Cieszę się, że wstawiłeś w końcu nowy odcinek, bo po Twoich zapowiedziach obawiałam się, że długo nie zobaczymy tu nic nowego
W końcu ktoś zginął!

Dobrze, że to Charles, bo równiżz za nim nie przepadałam. Równiez pojedrzewam, że zabiła go przyjaciółka blondynki w obawie, że mężczyzna pod naporem może wyznać ich plan.
Wszystko piękne, ładnie, ale dziwi mnie reakcja Twoich bohaterów na widok trupa. Co prawda Lynette spodzieława się, że ktoś zginie i jakby była na to przygotowana, ale jej jedyną rekcją było:
Uff! Jak dobrze, że to nie moja matka.
Po Jennifer nie spodziewałam się traumatycznej reakcji, bo przecież podejrzewam, że to ona go zabiła.

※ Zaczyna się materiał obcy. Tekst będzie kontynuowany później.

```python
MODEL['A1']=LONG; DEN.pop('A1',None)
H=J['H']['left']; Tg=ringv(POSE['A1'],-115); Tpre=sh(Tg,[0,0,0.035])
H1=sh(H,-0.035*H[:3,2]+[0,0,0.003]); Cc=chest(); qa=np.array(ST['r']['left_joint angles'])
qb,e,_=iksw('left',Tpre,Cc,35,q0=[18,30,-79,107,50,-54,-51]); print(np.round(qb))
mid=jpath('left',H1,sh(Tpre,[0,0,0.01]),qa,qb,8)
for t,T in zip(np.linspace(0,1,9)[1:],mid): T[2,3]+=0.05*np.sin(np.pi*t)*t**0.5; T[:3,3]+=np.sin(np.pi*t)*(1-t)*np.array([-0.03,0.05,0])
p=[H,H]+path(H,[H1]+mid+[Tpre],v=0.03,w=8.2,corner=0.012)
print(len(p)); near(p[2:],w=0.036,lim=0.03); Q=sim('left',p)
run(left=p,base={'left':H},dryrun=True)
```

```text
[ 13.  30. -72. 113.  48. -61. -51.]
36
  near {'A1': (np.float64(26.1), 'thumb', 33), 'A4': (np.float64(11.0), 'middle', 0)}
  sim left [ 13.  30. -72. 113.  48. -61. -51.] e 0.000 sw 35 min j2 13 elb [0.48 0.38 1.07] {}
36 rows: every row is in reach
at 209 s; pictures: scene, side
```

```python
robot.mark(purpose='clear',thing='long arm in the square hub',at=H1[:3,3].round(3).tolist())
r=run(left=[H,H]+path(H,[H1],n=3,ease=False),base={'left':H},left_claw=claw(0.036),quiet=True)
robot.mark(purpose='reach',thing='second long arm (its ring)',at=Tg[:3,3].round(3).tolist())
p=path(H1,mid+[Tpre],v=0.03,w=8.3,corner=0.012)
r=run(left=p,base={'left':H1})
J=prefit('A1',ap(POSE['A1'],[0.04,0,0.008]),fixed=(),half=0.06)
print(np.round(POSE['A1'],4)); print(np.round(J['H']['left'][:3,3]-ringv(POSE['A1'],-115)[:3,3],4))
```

Ale Charlotte, to chyba faktycznie babka bez serca - uroniła parę łez i od razu zaczęła rzucać oskarżenia o zamordowanie jej syna.
Dziwi mnie również to, że dziewczyny rozeszły się do swoich pokojów, jakby nic się nie stało, a przecież w domu wciąż może przebywać morderca z naładowanym pistoletem! Ja bym dołączyła do większej grupki ludzi i czekała na przyjazd policji.